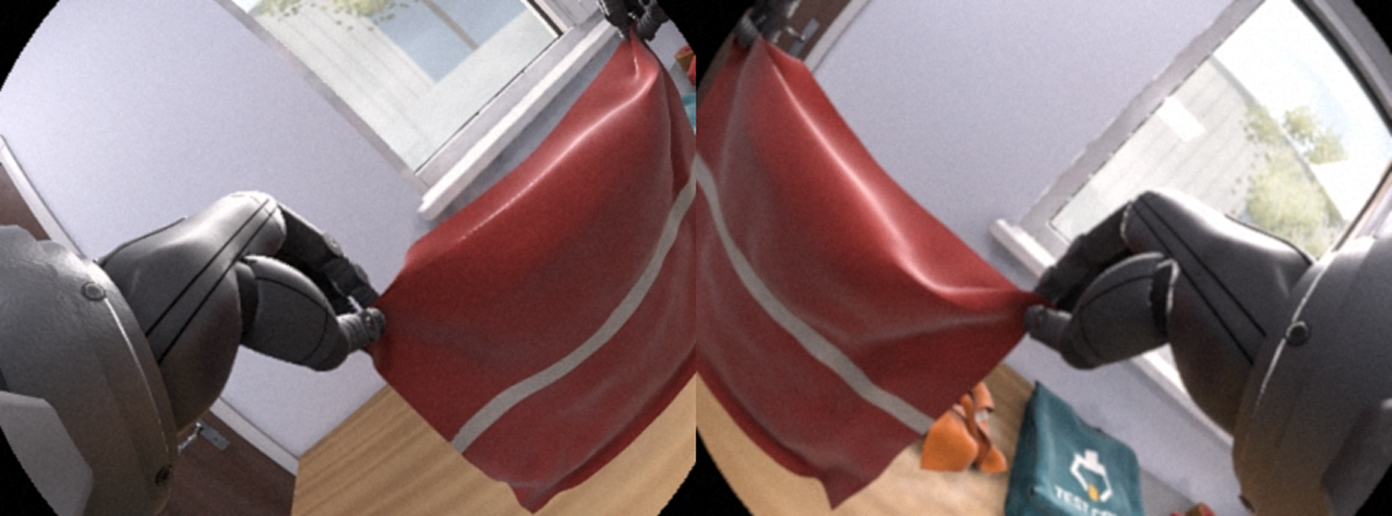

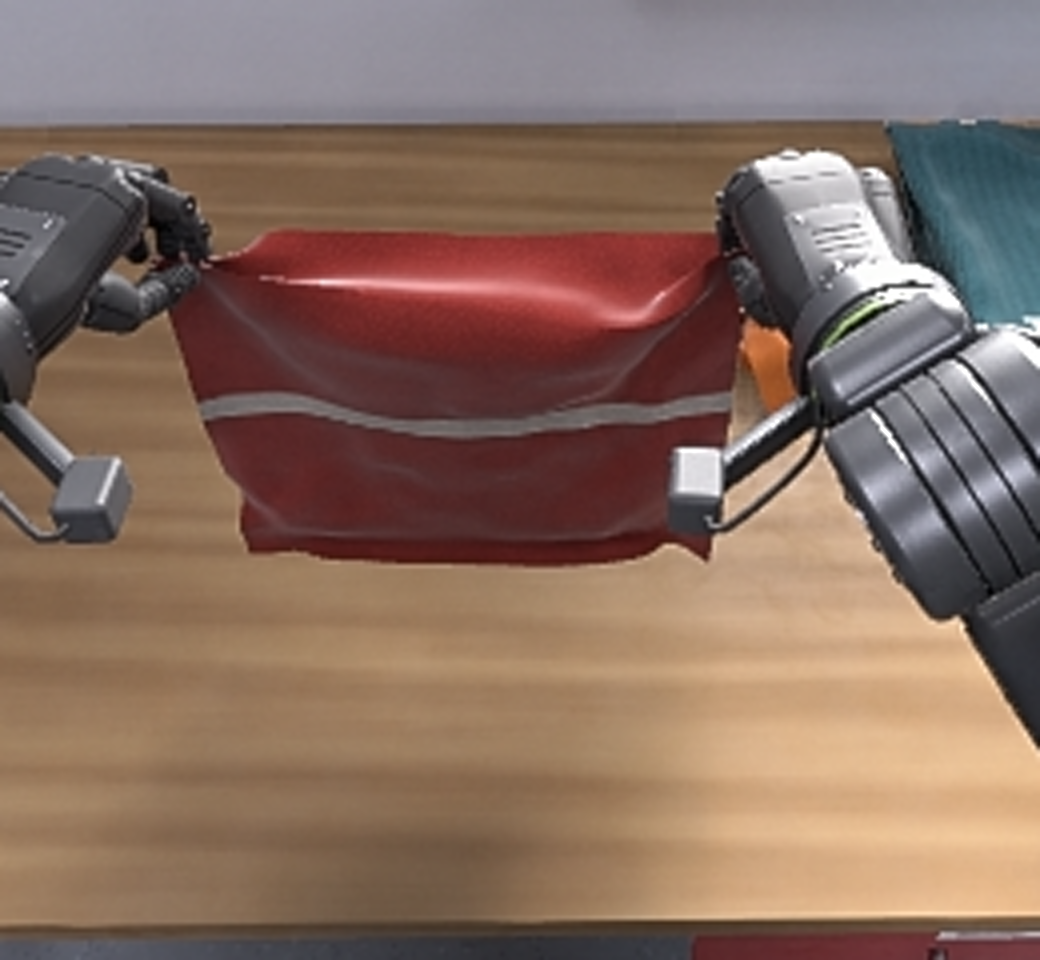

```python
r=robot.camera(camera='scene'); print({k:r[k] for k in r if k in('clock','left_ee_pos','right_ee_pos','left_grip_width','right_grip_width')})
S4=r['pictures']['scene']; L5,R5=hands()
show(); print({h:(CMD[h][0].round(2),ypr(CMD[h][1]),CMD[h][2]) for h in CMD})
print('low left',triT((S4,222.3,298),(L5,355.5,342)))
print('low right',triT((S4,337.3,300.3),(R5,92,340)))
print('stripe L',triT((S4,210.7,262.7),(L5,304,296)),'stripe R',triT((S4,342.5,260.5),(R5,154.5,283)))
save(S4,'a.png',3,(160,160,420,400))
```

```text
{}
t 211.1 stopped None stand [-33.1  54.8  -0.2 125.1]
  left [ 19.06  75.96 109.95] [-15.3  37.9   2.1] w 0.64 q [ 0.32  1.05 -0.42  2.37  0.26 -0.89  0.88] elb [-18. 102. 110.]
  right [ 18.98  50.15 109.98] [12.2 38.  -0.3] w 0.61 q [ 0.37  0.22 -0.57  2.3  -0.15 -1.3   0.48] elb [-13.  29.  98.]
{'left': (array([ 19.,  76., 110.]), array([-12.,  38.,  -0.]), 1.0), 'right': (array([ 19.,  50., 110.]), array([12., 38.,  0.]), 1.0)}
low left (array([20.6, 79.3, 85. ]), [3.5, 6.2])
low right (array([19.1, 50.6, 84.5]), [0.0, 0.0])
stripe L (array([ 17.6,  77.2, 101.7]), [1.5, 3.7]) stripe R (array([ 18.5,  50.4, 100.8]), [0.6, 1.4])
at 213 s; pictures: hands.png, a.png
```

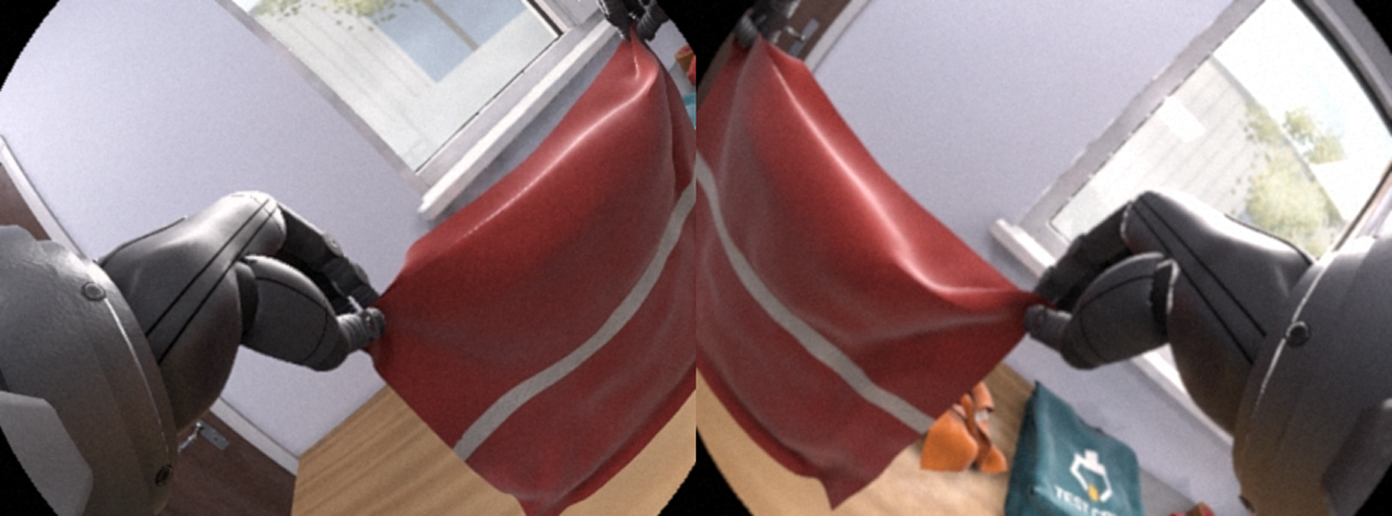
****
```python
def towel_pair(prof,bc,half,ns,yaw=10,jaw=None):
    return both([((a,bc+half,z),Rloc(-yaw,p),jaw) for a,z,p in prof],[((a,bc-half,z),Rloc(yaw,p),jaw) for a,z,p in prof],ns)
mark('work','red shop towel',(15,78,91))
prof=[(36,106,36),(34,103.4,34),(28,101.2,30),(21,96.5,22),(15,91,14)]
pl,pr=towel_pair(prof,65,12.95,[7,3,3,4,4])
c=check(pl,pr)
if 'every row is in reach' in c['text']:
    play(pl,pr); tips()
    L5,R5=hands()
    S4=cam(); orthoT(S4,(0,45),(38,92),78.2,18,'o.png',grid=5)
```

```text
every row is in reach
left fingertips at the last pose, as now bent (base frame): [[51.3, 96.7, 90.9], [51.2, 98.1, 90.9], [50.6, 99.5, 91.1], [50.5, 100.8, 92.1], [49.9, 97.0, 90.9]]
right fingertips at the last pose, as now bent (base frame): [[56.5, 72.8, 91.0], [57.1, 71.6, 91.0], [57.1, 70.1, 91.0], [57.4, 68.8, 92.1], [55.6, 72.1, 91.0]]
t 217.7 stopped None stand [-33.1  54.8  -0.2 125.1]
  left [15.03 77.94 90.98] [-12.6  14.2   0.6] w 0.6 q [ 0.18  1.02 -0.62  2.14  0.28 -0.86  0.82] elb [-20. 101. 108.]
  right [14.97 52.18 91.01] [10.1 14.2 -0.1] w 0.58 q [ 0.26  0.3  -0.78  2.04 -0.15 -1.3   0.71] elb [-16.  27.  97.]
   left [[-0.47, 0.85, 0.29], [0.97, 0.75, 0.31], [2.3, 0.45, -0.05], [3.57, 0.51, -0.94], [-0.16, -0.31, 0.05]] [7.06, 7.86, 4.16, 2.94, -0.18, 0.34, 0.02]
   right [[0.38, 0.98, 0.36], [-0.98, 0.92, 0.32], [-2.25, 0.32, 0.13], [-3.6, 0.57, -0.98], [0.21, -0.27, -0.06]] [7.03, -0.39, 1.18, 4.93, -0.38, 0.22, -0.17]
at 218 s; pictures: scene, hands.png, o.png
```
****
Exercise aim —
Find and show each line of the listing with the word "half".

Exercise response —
def towel_pair(prof,bc,half,ns,yaw=10,jaw=None):
    return both([((a,bc+half,z),Rloc(-yaw,p),jaw) for a,z,p in prof],[((a,bc-half,z),Rloc(yaw,p),jaw) for a,z,p in prof],ns)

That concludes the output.